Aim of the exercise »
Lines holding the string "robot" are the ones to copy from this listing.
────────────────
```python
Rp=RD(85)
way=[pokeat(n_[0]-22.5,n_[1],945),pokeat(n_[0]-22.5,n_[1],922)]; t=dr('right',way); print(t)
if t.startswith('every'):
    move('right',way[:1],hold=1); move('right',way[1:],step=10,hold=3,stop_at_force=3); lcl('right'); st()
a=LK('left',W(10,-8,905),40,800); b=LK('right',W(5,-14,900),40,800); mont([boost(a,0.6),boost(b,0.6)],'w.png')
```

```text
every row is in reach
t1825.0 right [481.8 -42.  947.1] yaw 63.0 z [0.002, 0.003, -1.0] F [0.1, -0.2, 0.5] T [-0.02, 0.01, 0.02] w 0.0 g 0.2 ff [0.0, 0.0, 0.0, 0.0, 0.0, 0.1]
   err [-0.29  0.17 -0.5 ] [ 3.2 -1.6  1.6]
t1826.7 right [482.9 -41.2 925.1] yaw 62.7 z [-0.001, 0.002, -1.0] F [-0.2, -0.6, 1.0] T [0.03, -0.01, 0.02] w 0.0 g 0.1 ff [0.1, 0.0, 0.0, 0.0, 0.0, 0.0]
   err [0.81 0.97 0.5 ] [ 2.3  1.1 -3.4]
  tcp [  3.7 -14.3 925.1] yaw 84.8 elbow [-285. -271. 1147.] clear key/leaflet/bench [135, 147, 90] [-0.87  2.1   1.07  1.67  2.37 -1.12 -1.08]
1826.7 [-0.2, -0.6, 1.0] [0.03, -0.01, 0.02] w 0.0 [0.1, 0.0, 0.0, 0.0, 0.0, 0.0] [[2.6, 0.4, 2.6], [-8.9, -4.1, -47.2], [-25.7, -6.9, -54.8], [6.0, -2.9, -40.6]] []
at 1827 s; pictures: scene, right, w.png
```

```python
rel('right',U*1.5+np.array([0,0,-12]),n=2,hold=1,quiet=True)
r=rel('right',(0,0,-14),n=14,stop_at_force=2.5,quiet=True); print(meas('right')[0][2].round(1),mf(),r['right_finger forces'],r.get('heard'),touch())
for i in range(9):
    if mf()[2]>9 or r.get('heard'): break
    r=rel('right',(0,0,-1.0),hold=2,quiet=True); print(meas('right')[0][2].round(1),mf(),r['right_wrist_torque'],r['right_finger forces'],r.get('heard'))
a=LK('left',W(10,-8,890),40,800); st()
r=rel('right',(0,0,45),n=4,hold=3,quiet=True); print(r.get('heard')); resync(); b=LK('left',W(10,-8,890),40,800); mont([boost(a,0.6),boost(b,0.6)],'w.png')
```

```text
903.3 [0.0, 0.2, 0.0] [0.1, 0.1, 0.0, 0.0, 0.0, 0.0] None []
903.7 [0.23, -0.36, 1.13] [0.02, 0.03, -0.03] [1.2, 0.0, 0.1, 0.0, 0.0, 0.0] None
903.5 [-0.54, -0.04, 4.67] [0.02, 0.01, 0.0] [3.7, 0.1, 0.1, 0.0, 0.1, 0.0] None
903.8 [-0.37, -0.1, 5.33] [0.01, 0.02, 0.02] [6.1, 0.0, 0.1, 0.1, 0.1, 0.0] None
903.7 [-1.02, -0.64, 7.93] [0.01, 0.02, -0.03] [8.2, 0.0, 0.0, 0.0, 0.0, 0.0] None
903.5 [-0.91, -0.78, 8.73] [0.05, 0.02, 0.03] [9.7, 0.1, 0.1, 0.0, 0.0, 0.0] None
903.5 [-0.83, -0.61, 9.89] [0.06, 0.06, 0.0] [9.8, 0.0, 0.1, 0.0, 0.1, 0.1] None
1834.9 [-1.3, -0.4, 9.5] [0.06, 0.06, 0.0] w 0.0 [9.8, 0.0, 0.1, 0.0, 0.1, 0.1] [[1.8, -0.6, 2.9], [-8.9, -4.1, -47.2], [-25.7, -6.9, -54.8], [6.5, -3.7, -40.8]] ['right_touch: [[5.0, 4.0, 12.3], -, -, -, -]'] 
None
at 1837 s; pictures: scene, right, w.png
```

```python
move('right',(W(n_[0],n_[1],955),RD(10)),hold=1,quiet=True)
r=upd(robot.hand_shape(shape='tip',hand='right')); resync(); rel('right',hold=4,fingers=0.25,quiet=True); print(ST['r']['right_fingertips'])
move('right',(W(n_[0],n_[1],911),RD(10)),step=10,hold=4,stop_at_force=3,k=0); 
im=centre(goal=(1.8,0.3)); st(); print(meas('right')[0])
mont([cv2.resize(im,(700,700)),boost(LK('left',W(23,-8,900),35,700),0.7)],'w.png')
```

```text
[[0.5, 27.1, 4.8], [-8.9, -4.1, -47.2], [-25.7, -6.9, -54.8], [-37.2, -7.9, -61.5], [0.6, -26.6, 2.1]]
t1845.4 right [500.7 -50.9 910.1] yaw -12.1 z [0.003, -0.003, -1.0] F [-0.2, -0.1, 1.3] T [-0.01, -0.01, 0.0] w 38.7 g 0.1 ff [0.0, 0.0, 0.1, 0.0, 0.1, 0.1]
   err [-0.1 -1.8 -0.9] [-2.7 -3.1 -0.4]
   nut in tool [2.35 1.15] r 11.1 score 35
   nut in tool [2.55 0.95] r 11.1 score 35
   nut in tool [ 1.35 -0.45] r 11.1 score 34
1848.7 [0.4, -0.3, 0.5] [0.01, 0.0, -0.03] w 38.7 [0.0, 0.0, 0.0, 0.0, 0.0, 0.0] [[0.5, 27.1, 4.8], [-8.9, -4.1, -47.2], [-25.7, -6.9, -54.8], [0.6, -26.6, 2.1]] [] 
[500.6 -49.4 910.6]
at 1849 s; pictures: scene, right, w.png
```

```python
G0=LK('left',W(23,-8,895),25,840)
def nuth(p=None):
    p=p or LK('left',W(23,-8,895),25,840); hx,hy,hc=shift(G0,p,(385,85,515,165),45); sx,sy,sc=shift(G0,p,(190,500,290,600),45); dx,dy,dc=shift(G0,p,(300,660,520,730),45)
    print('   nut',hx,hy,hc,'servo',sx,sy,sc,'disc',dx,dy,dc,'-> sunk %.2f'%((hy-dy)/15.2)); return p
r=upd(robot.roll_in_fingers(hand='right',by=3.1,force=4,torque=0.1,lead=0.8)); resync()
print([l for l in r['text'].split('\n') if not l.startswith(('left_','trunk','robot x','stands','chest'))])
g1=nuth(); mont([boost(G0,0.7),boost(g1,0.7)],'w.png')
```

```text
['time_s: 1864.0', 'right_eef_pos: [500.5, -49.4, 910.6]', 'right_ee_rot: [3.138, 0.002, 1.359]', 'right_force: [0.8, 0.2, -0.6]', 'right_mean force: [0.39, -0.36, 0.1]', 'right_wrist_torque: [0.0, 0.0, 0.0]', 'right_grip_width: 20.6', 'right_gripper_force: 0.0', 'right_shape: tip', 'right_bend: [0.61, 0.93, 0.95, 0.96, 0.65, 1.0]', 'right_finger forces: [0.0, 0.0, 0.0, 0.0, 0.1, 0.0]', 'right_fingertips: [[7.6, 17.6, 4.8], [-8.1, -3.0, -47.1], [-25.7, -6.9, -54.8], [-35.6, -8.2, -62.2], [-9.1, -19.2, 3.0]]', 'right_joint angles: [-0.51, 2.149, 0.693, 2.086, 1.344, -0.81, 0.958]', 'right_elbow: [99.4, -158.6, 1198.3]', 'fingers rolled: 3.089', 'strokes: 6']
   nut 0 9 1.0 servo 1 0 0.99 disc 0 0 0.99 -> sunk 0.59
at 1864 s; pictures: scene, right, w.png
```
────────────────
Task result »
r=upd(robot.hand_shape(shape='tip',hand='right')); resync(); rel('right',hold=4,fingers=0.25,quiet=True); print(ST['r']['right_fingertips'])
r=upd(robot.roll_in_fingers(hand='right',by=3.1,force=4,torque=0.1,lead=0.8)); resync()
print([l for l in r['text'].split('\n') if not l.startswith(('left_','trunk','robot x','stands','chest'))])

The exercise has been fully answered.